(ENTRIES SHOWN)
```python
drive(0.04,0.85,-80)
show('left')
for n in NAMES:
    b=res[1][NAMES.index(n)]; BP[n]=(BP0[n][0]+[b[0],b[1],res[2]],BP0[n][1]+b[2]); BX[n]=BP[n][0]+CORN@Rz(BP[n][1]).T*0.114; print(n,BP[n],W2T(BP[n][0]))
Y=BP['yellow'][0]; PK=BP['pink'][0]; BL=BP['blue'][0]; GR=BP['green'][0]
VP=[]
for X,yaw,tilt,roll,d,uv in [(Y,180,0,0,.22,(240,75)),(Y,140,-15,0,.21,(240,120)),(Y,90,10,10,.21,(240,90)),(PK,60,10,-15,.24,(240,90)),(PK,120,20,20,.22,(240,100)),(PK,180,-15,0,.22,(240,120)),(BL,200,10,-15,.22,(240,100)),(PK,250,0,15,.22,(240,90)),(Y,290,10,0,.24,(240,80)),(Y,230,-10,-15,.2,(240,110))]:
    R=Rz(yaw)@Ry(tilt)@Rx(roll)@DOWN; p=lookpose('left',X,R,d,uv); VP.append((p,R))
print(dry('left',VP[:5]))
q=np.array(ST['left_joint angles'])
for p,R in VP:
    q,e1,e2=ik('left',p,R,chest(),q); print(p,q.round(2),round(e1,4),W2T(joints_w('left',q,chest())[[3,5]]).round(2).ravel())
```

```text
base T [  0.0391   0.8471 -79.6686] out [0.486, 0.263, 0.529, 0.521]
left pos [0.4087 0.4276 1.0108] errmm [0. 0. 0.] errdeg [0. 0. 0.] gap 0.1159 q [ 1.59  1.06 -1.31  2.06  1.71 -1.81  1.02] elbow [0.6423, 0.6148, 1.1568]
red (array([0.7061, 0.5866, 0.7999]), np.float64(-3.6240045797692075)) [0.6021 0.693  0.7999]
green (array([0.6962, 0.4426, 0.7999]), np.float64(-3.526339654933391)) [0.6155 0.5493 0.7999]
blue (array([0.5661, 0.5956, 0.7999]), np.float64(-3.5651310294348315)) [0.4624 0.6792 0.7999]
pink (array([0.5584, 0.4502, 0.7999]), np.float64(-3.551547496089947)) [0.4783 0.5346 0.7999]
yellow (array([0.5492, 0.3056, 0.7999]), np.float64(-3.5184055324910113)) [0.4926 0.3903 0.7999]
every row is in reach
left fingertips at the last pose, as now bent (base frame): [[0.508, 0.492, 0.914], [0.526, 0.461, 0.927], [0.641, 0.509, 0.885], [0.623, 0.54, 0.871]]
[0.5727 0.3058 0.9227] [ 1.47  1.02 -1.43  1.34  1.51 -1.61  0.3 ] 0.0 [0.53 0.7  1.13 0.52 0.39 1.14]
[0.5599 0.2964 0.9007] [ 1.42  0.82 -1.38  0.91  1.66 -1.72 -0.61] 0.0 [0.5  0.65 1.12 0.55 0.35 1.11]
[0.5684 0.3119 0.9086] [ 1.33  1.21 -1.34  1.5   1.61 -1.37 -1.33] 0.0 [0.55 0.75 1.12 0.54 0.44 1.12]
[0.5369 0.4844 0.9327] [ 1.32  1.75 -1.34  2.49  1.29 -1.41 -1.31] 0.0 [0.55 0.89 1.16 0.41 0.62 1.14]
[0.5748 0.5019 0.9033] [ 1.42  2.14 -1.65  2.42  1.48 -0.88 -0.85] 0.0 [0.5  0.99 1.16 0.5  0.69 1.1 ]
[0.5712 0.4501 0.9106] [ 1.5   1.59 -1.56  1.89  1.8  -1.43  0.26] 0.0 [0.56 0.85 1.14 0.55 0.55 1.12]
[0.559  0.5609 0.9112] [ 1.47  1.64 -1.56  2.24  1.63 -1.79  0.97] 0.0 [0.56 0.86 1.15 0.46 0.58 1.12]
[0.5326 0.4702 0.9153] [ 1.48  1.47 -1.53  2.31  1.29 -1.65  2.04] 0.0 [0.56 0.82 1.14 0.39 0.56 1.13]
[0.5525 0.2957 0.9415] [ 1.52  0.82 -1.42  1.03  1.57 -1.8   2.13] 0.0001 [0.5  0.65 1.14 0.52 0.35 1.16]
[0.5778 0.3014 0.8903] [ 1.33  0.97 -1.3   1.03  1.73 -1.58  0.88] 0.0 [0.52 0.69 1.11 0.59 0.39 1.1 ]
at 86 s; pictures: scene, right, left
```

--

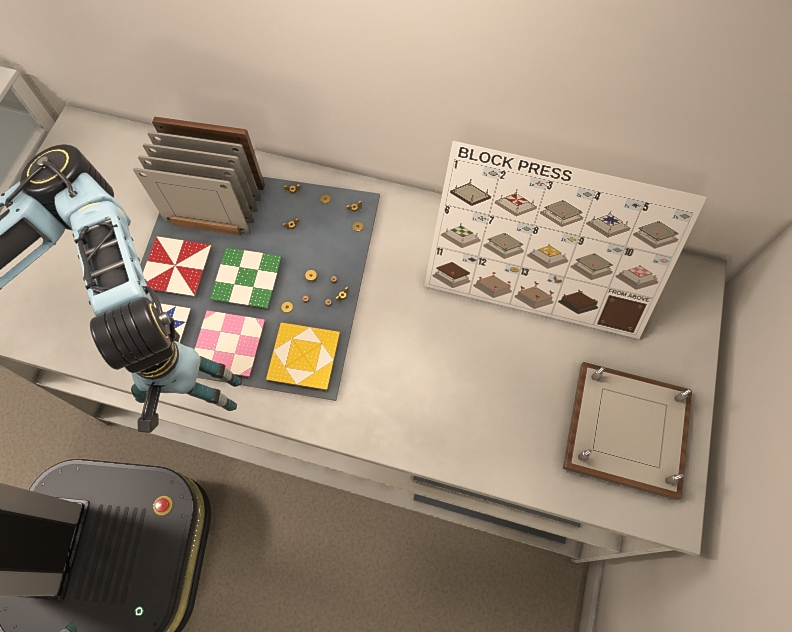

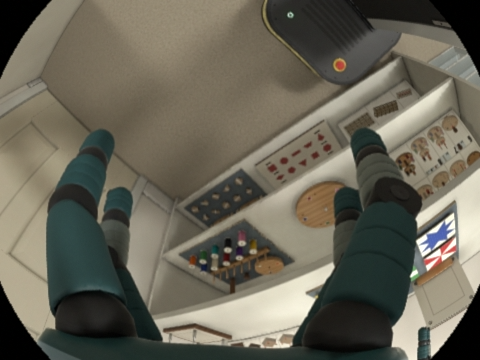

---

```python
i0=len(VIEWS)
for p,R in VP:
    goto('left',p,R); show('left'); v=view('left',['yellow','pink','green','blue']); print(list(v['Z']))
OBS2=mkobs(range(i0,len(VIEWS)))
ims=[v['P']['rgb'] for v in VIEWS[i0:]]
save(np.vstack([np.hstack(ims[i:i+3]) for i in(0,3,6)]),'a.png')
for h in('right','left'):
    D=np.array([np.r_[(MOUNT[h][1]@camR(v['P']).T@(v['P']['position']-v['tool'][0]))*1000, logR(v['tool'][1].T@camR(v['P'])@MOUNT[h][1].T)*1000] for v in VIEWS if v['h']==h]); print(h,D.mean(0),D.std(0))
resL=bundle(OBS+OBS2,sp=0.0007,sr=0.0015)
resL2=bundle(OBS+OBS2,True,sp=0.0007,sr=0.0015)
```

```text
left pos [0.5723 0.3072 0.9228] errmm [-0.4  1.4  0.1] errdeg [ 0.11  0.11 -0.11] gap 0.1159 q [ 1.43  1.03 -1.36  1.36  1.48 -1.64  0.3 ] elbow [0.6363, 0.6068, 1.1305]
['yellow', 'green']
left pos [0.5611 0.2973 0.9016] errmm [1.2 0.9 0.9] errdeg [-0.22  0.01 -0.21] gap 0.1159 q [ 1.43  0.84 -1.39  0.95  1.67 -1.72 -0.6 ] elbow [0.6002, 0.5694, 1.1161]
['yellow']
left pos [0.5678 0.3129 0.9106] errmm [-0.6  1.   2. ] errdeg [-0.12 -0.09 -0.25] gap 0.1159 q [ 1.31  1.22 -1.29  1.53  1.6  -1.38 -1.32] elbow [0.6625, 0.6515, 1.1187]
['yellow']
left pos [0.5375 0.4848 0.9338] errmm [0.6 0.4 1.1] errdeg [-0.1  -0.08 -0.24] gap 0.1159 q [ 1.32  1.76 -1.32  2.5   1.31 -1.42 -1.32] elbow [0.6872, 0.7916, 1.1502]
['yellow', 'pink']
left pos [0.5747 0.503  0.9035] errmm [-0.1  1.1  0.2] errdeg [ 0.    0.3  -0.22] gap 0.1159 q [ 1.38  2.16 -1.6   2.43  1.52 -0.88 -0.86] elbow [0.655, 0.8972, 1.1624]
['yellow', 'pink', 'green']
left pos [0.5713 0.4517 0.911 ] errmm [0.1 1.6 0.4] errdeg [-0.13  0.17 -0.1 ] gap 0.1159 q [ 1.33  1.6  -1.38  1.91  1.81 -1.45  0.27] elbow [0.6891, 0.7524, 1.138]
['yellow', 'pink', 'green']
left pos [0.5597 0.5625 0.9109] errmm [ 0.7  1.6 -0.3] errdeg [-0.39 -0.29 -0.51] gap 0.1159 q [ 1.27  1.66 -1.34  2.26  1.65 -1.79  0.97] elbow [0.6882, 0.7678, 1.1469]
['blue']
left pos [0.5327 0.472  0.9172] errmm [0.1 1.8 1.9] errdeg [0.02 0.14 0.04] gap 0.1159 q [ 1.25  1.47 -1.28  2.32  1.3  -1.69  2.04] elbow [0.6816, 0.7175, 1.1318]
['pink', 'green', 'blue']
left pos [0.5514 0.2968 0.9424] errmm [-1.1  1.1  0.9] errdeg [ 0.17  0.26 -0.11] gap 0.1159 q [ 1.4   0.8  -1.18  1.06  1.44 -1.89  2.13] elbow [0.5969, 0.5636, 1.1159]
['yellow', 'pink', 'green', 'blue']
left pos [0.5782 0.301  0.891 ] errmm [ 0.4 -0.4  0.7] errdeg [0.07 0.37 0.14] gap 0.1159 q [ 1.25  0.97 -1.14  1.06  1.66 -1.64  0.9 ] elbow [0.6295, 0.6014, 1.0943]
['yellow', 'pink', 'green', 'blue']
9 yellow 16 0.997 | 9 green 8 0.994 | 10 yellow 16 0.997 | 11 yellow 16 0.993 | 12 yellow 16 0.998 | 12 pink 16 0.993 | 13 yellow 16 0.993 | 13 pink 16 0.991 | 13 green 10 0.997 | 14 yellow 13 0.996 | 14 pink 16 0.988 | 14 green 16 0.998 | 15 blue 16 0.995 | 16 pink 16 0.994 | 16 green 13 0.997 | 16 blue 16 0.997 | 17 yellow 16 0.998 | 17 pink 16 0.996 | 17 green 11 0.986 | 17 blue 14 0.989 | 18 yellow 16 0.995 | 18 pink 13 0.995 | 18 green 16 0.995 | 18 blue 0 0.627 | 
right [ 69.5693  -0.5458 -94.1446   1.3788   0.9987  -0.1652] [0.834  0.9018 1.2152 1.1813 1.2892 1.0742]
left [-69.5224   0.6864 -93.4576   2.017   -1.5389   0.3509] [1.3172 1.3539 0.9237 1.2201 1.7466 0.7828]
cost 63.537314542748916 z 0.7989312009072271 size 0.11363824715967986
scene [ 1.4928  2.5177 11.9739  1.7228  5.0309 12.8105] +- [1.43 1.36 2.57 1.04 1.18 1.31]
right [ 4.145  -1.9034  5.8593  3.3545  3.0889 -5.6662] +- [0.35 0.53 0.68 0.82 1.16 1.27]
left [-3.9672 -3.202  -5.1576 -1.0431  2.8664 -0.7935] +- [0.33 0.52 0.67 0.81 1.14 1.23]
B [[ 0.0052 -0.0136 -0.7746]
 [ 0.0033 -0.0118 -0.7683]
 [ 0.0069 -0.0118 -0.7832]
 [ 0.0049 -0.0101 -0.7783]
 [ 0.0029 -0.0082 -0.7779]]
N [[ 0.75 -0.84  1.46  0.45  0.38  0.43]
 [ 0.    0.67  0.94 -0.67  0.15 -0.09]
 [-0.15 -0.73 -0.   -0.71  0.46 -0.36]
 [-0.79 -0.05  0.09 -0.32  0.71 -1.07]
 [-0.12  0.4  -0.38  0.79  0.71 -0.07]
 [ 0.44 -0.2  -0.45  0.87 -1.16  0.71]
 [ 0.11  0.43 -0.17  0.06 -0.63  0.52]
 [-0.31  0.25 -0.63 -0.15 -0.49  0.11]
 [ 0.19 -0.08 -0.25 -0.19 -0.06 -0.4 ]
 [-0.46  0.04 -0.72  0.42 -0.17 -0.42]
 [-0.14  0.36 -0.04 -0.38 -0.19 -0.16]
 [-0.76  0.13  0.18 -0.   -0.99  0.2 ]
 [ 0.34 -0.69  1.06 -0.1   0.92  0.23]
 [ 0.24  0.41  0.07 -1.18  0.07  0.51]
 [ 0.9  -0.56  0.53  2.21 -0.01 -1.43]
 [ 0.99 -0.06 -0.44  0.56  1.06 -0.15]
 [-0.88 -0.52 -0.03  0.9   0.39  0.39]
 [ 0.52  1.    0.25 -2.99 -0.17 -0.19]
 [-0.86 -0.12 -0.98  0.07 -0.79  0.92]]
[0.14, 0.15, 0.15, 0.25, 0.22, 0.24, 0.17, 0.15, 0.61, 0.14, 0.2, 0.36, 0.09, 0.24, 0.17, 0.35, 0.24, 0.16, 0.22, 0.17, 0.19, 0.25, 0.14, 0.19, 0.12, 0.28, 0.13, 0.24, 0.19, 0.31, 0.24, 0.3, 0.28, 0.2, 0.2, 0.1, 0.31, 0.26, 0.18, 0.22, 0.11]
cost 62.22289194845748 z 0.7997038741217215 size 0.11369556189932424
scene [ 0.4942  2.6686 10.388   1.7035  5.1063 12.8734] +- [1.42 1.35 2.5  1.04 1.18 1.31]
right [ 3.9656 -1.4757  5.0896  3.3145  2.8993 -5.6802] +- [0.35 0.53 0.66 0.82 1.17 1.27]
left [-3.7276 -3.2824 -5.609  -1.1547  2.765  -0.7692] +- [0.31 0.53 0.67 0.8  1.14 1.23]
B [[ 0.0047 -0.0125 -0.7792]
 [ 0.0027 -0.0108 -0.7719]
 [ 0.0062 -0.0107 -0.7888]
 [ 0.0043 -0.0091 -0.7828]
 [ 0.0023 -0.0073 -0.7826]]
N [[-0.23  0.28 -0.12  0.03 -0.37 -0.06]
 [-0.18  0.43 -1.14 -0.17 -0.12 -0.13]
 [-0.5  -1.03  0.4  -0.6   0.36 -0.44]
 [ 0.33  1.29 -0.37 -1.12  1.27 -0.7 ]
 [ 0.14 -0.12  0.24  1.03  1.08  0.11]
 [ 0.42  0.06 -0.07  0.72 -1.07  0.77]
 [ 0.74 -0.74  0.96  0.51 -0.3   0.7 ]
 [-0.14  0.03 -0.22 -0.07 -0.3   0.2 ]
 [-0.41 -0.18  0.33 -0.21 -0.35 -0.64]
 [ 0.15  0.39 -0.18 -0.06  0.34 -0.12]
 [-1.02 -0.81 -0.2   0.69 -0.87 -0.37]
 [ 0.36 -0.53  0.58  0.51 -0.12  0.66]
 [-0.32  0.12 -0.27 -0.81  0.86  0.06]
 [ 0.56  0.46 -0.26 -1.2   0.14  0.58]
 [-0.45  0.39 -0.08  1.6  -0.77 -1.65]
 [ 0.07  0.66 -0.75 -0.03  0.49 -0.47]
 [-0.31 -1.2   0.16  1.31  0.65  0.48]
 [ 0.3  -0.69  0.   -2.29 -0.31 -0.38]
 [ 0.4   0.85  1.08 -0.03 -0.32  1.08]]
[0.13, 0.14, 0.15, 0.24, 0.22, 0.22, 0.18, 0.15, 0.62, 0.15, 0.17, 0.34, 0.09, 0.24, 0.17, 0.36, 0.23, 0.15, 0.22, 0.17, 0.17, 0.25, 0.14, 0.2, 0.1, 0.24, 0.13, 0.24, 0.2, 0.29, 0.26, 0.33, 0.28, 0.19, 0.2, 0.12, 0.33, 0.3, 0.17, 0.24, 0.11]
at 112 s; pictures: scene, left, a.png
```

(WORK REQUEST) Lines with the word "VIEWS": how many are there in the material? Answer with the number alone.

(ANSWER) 4